Fish Lake is an unincorporated community and census-designated place in Lincoln Township, LaPorte County, Indiana, United States. It is located where Indiana State Road 4 passes between Upper Fish Lake and Lower Fish Lake. These lakes feed the Kankakee River. As of the 2020 census, Fish Lake had a population of 1,052.

==Geography==
Fish Lake is located in eastern LaPorte County in the center of Lincoln Township. The community surrounds Lower Fish Lake and covers the north, west, and south sides of Upper Fish Lake. Mill Creek, the lakes' outlet, flows south to the Little Kankakee River and then shortly to the Kankakee River, a west-flowing waterway that is a primary tributary of the Illinois River.

Indiana State Road 4 passes through the community, between the two lakes, and leads northwest 10 mi to La Porte, the county seat, and southeast 7 mi to North Liberty. Fish Lake is 20 mi southwest of South Bend.

According to the U.S. Census Bureau, the Fish Lake CDP has a total area of 4.9 sqkm, of which 4.0 sqkm are land and 0.9 sqkm, or 18.24%, are water.

==Demographics==

Historical population
| Census | Pop. | Note | %± |
| 2020 | 1,052 |  | — |
U.S. Decennial Census

===2020 census===

As of the 2020 census, Fish Lake had a population of 1,052. The median age was 50.1 years. 18.5% of residents were under the age of 18 and 24.2% of residents were 65 years of age or older. For every 100 females there were 116.0 males, and for every 100 females age 18 and over there were 117.5 males age 18 and over.

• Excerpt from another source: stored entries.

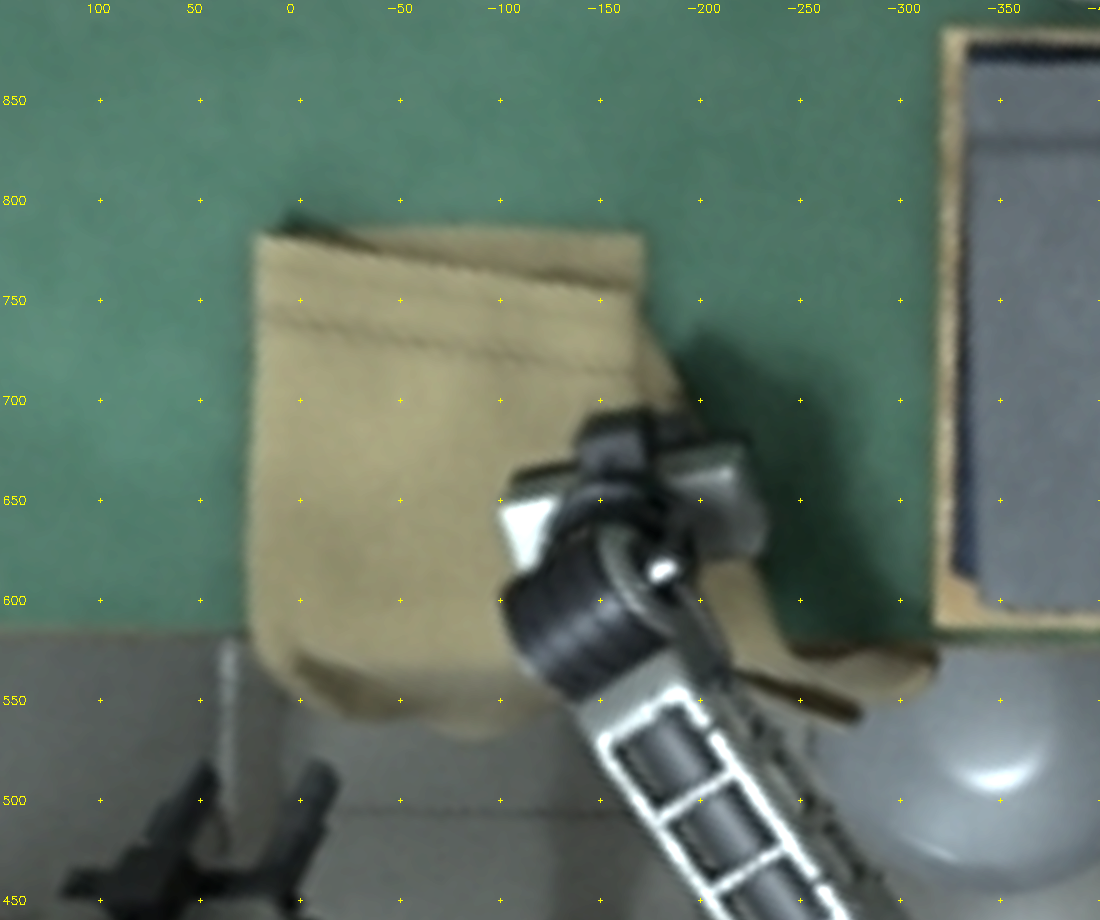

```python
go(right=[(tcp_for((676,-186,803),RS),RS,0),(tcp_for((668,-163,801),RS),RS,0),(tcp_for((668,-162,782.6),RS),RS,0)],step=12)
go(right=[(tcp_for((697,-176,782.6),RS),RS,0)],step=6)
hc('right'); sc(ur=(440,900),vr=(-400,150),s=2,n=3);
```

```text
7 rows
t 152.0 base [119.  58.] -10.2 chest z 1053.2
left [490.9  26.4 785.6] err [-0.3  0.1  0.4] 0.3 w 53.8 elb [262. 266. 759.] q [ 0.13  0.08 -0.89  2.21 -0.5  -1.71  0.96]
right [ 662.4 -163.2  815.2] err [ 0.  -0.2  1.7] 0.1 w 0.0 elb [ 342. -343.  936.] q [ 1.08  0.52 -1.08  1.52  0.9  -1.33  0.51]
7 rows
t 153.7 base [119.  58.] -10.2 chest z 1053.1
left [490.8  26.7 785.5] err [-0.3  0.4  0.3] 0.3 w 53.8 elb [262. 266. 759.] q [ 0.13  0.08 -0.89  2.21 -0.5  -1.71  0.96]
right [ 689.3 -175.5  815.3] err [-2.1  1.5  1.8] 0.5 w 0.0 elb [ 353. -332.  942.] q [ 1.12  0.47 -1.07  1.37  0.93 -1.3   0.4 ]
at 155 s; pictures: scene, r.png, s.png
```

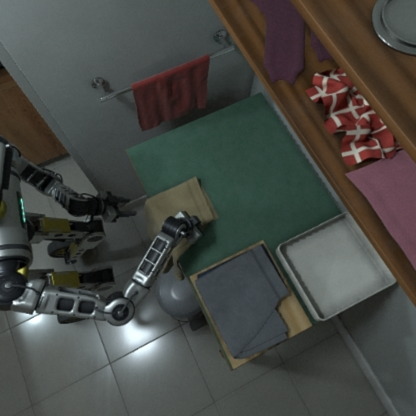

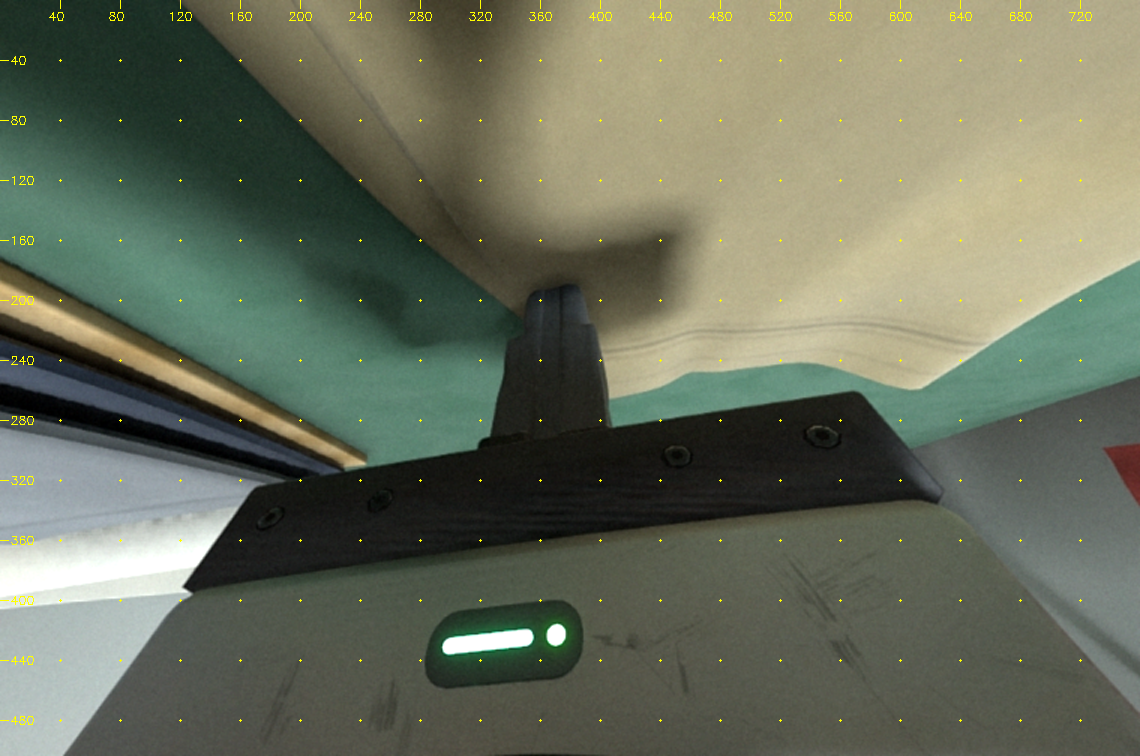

0.0% of residents lived in urban areas, while 100.0% lived in rural areas.

There were 451 households in Fish Lake, of which 22.8% had children under the age of 18 living in them. Of all households, 48.3% were married-couple households, 23.5% were households with a male householder and no spouse or partner present, and 19.3% were households with a female householder and no spouse or partner present. About 31.5% of all households were made up of individuals and 14.2% had someone living alone who was 65 years of age or older.

There were 644 housing units, of which 30.0% were vacant. The homeowner vacancy rate was 2.1% and the rental vacancy rate was 6.6%.

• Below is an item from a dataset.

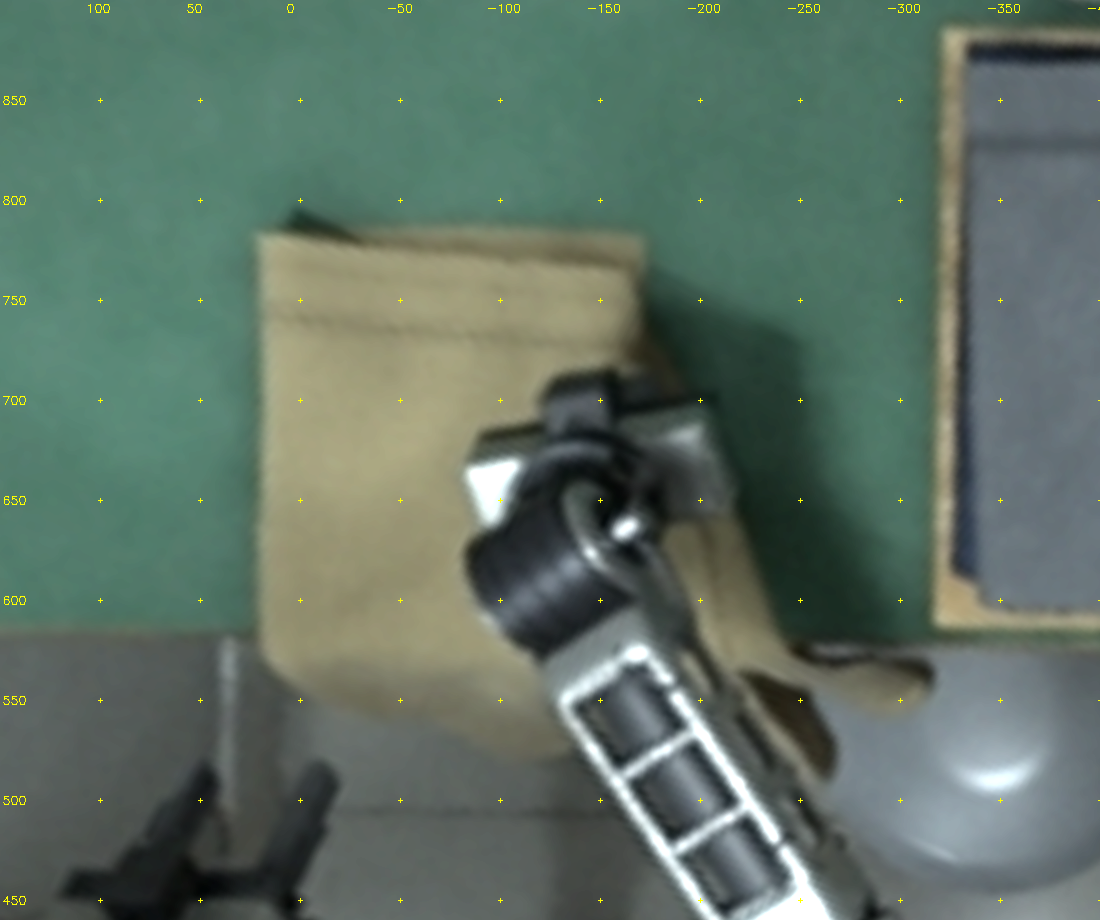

Racial composition as of the 2020 census
| Race | Number | Percent |
|---|---|---|
| White | 967 | 91.9% |
| Black or African American | 7 | 0.7% |
| American Indian and Alaska Native | 2 | 0.2% |
| Asian | 0 | 0.0% |
| Native Hawaiian and Other Pacific Islander | 0 | 0.0% |
| Some other race | 8 | 0.8% |
| Two or more races | 68 | 6.5% |
| Hispanic or Latino (of any race) | 35 | 3.3% |

==History==

Before the draining of the Grand Kankakee Marsh, the body of water at Fish Lake was known in French as Lac Tipiconeau. It was then located on the main stream of the Kankakee, just upstream of its confluence with Potato Creek. The lake took its name from the French term for buffalo fish, and this name in turn likely led to the modern English name "Fish Lake".

In 1702, Pierre Le Moyne d'Iberville noted that following the end of the Beaver Wars a group of Miami people had settled at "Atihipi-Catouy". According to linguist Michael McCafferty this name "appears to be a gnarled form of Miami-Illinois kiteepihkwanonki, 'at the buffalo fish'", referring to Lac Tipiconeau.

In the 1880s, the Swift & Co. ice company of Chicago purchased land around Upper and Lower Fish Lake and carried out ice harvesting in the winter months. By 1899 Swift & Co. was shipping 18 railroad cars full of ice from Fish Lake to Chicago each day. Ice harvesting ceased here in 1930.